El COVID-19 [1]es un nuevo nombre de lo real, eso que de entrada no tiene todo el sentido ya que no sabemos exactamente de qué se trata y aunque tratamos de compararlo con lo anterior (otros coronavirus), siempre queda un resto desconocido. Es lo que nos angustia y el resorte del pánico colectivo. De momento, es un significante que campa solo –COVID 19 o Coronavirus- al que le falta la segunda parte: el relato completo que lo explicaría, lo localizaría y de esta manera lo pondría “bajo control”. Ese relato aún lo estamos construyendo, no sin dificultades, ya que en medio de la crisis la narrativa está trufada de fakes, datos parciales, alertas a veces justas, otras desproporcionadas. Cuando el relato avance y sepamos quién es de verdad, cómo actúa y como lo podemos prevenir, el pánico caerá…hasta el próximo desconocido.
Las consecuencias son, por tanto, algo imprevisibles pero algunas las podemos avanzar: el mundo está cada vez más en cuarentena, algunos se ponen en ella por prescripción médica y otros por prevención o pánico, o incluso por modus vivendi. Algunas empresas empiezan a notarlo en la subida de su cotización: Zoom, Netflix, Facebook, Amazon o Slack. Todas ellas permiten el teletrabajo o el ocio doméstico. Las que dependen de suministros o mano de obra directa y presencial están cayendo. El capitalismo, como siempre, encuentra el beneficio de toda crisis.
Hace ya un tiempo que todos estamos un poco en cuarentena, resguardados en las series y las redes sociales, alejados del contacto con el otro, la fobia social de la que Freud hablaba hace ya un siglo. Ni siquiera una necesidad tan básica como el comer requiere que abandonemos el fortín casero, para ello están los riders y sus plataformas en auge.

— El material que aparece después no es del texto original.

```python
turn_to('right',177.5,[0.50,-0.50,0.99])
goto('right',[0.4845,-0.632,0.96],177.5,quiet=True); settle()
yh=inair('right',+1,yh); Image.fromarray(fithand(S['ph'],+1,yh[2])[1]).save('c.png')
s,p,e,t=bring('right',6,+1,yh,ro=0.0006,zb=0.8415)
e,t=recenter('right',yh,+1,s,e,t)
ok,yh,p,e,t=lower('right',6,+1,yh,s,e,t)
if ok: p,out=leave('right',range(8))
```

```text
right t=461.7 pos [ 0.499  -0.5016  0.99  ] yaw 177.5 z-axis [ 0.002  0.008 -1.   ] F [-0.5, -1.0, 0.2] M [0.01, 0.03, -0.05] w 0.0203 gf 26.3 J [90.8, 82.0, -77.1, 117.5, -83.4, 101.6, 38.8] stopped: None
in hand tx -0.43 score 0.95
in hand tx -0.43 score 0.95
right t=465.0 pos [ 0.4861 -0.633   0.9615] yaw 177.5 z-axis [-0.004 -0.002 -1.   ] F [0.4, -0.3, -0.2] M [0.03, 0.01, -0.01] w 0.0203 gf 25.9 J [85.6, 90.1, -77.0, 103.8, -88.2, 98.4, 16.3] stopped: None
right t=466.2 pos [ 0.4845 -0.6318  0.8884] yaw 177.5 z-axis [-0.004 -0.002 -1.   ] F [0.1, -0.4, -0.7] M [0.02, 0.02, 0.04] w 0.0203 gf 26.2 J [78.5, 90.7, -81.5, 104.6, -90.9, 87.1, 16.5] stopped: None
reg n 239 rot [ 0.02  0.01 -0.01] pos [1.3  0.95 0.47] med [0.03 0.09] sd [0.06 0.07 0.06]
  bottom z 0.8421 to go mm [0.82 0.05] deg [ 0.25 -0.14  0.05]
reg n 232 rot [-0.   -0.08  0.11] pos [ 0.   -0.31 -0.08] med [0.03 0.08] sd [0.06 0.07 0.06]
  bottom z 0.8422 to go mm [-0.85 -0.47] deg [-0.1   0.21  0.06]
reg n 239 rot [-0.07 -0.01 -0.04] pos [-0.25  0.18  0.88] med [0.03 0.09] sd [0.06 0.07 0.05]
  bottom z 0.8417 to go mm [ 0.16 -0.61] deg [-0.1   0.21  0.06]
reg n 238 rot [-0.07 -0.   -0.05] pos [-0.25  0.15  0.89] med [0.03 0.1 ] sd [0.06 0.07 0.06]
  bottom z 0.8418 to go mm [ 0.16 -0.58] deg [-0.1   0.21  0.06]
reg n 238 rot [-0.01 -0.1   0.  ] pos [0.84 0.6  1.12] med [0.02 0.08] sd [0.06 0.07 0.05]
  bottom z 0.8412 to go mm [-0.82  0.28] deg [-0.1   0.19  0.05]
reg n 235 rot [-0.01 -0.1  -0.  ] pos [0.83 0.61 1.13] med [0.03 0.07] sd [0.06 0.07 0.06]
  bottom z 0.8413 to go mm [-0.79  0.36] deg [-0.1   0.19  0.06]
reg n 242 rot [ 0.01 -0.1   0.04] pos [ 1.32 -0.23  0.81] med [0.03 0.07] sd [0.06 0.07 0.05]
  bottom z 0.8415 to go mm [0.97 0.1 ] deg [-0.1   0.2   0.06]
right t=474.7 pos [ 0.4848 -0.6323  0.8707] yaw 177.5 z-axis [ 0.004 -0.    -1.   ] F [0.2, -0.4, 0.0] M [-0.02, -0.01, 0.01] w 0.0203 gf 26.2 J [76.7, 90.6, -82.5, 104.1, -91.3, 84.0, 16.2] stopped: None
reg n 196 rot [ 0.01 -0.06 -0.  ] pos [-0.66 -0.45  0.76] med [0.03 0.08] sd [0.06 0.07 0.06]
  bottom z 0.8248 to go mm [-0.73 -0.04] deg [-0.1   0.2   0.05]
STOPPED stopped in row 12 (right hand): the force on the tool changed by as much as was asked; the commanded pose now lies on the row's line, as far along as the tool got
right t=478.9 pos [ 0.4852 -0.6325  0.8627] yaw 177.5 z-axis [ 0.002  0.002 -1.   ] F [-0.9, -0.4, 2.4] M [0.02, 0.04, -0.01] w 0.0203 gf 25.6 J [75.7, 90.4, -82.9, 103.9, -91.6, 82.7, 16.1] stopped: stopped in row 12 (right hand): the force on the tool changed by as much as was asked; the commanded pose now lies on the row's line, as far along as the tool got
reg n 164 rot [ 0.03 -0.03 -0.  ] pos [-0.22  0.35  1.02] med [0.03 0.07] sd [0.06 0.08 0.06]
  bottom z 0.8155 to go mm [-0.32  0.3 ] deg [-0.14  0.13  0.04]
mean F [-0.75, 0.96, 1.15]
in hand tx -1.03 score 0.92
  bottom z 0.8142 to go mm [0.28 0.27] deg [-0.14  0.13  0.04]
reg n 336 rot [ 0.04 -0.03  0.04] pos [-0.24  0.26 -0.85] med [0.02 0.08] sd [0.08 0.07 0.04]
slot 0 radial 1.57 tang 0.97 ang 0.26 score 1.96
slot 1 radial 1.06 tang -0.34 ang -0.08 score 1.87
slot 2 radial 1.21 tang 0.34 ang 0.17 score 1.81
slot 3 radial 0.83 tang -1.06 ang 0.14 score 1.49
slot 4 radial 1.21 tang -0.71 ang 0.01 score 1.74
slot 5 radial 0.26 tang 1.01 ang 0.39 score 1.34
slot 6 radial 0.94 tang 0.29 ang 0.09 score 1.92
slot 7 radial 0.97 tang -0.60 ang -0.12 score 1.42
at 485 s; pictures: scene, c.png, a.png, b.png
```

Una nueva brecha digital parece dibujarse entre aquellos que pueden resistir al virus, aislados en sus casas, y los que no tienen otra opción que hacerle frente cuerpo a cuerpo. La paradoja es que muchos de esos mismos que pueden protegerse más fácilmente del enemigo hostil sustrayendo el cuerpo, a través de sus avatares digitales, son los que luego –pasado el tiempo de excepción- podrán pagar los cuidados presenciales (maestros/as que les hablen, médicos que los exploren, personas que les cuiden). Para los otros quedarán los cuidados virtuales (aprendizaje remoto, teleasistencia, diagnósticos por máquinas) más baratos y universalizables. Pronto, el contacto cuerpo a cuerpo, cara a cara, en condiciones saludables será un lujo al que muchos no podrán acceder.
El COVID-19 –y cómo dice el chiste viral vendrá el 20 (y otros)- ha venido a recordarnos nuestra fragilidad, ahora que empezábamos a creernos dueños absolutos de nuestro propio destino, creyentes del poder sin límites de la tecnología. Lo cierto es que todavía habitamos un cuerpo.
[1] Publicado originalmente en el diario La Vanguardia, viernes 12 de marzo de 2020.